Friday, February 1st, 2008...7:31 pm
A fossil ginkgo at the University of Colorado Museum of Natural History
I wrote this month’s University of Colorado Museum of Natural History Object of the Month, Fossil Ginkgo from Siberia. Every month the Museum website highlights a specimen or artifact from its collection of over 4 million items.
I really enjoyed writing this up–the Kudia River fossils are beautiful and strikingly different from the cold-tolerant plants of today’s eastern Siberia. Unfortunately, I haven’t been able to find much about Kudia River in the scientific literature. I also think ginkgoes in particular are really interesting–today one species survives as the sole representative of an entire order which was once both more diverse and more widespread. Was it primarily climate change that led to the decline of the ginkgoes or did other factors come into play?
It’s a bonus that the Kudia River fossils were collected by one of my scientific heroes, T.D.A. Cockerell.

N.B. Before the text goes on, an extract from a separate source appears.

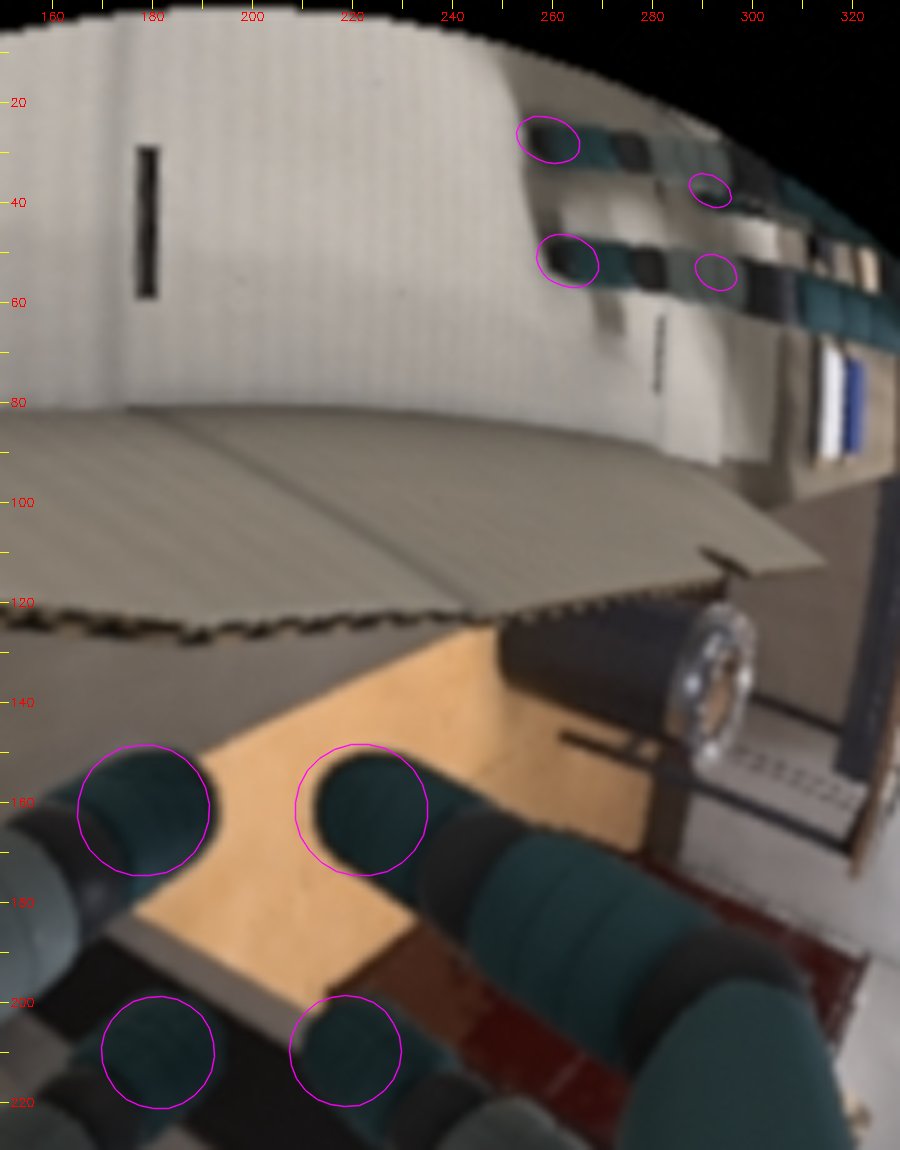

Looking at fossils from all over the world is way of traveling for me–both through space and time. One of my most profound experiences while traveling recently was seeing petrified redwood stumps in Iceland. While I knew that redwoods once grew all over the world, imagining the redwood forests of California while surrounded by the mossy volcanic highlands of modern Iceland really brought home to me how much the world has changed.